Clearly, foreclosing these schemes makes financial sense. Based on the latest estimates, foreclosure of seven problematic schemes will cost about Rs 4,700 crore.

 
The government has two choices: shell out the entire amount, or adopt the modus operandi it chose in the case of US-64. It may be recalled that the US-64 bonds met with phenomenal success "" nearly three-fourth of the investors in the scheme opted for government bonds instead of taking cash.

 
This was primarily because the bonds were priced 25 basis points higher than other government bonds of similar tenure. Retail investors grabbed the offer for obvious reasons, and the instrument was a big hit with institutional investors as well.

 
While investors in high-coupon, assured-return funds of UTI will be unwilling to settle for bonds with lower interest rates, most investors will have to accept the bonds because alternative instruments will be even less attractive.

 
The conversion of US-64 into bonds must have cost the government about Rs 20 crore in terms of incremental interest cost.

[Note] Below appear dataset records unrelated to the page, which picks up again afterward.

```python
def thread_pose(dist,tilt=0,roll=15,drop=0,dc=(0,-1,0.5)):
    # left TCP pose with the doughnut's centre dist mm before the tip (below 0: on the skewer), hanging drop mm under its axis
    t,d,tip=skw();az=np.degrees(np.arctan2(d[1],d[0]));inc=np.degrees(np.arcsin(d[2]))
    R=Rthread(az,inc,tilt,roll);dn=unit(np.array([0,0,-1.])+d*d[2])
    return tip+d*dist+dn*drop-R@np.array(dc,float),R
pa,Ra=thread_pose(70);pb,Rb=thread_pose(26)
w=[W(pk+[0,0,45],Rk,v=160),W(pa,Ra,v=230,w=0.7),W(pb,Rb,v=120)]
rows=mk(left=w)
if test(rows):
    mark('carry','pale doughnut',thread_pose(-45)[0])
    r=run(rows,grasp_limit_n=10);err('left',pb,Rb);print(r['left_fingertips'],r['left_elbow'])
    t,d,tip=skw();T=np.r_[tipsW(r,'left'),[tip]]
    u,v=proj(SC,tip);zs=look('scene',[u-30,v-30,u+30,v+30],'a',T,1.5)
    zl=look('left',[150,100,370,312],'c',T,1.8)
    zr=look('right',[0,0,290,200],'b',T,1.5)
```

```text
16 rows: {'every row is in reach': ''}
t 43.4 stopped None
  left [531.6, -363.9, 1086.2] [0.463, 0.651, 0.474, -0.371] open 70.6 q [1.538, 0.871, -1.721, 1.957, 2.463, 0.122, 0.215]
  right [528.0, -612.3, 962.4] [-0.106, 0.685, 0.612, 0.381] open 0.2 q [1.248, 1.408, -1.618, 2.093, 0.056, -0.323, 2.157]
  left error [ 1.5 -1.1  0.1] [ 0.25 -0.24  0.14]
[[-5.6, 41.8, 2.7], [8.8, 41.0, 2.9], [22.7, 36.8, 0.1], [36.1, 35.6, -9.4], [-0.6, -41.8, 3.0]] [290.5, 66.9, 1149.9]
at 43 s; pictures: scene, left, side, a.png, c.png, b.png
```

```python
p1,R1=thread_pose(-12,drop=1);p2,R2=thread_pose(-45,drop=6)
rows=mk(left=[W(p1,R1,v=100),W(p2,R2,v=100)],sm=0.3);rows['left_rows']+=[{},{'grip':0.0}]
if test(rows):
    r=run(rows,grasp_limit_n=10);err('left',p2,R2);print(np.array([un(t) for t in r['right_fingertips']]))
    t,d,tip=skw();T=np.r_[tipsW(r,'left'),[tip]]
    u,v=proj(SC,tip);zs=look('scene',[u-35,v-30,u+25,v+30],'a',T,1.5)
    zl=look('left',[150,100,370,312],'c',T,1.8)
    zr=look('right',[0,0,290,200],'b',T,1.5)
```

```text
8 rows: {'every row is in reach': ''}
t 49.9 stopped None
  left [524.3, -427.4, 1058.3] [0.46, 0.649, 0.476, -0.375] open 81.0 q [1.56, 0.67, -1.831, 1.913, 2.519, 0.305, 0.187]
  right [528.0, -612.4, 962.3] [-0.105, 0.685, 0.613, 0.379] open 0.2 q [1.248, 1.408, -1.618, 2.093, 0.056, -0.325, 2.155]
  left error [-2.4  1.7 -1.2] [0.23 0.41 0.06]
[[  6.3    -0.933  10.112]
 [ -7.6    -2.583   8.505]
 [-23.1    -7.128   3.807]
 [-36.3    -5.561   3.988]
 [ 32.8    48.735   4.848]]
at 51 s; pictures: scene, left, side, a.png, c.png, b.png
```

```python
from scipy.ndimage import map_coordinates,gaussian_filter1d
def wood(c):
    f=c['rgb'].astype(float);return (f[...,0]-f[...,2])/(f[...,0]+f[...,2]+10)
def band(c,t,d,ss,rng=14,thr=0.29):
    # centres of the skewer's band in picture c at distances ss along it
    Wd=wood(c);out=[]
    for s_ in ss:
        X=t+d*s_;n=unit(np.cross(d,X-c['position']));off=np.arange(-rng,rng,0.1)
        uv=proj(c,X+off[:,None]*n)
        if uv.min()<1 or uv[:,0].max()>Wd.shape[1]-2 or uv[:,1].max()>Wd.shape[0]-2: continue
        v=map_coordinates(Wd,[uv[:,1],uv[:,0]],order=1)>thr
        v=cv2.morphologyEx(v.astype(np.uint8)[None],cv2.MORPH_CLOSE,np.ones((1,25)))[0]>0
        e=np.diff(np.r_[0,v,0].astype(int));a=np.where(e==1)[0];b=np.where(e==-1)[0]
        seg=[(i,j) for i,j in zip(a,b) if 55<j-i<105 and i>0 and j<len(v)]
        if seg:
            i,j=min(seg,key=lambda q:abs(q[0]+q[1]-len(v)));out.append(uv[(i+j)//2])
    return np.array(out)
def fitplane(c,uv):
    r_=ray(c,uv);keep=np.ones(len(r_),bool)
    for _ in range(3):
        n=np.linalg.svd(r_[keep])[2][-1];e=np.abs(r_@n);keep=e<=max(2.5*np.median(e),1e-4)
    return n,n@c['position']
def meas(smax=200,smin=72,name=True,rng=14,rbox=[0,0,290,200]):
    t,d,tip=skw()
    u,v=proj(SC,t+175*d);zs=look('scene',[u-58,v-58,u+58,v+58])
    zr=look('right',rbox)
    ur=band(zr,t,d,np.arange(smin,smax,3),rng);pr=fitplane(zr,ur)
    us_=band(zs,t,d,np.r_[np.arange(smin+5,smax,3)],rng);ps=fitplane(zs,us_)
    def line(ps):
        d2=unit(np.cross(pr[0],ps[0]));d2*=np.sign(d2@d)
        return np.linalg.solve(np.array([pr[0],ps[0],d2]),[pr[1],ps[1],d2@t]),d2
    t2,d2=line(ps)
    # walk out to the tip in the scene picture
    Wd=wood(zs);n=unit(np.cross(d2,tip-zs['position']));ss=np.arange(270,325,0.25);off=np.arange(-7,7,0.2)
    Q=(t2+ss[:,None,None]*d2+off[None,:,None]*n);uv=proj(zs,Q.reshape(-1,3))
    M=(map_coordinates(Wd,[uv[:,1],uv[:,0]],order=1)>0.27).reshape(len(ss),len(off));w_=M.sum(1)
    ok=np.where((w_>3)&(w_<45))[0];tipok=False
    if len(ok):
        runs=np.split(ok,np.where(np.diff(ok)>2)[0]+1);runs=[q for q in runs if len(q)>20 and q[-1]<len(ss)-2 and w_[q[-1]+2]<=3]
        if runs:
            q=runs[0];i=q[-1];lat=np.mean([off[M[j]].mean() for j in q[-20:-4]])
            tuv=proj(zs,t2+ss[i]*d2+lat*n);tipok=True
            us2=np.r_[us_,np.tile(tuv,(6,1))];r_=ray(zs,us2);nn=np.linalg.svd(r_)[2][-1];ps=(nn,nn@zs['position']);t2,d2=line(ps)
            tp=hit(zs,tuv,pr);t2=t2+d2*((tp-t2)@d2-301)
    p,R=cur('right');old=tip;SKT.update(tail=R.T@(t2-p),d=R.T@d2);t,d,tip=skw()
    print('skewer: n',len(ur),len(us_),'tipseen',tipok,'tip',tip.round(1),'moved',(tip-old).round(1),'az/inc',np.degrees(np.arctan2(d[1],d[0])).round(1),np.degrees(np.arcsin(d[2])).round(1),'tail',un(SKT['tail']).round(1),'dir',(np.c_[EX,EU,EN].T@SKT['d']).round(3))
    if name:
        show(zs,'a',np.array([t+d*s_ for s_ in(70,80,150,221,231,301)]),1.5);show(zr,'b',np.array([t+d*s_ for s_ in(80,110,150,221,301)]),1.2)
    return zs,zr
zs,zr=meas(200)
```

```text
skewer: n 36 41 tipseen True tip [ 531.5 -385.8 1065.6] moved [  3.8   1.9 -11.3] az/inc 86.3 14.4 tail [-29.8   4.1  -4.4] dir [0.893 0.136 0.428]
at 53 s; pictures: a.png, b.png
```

If one were to assume that half of UTI-I's corpus will be foreclosed by issuing similar bonds to unit holders (with a 25 basis point premium), the incremental interest cost will be not more than Rs 40 crore.

 
This is a small penalty for the government, because it thus avoids a big hole in its finances this year. It will also make it easier for the government to manage its liquidity.

 
Indeed, with an economic recovery under way, UTI may even be able to recover the money from its defaulters. And the rally in the stock market will help portfolios appreciate in value as most of these schemes have equity exposure to the extent of 20-25 per cent.

 
The entire corpus of UTI can then be managed as one whole, to optimise returns to the government over the life of these bonds. But while all this will mean a smaller hole in the government's wallet, it will be a hole nevertheless.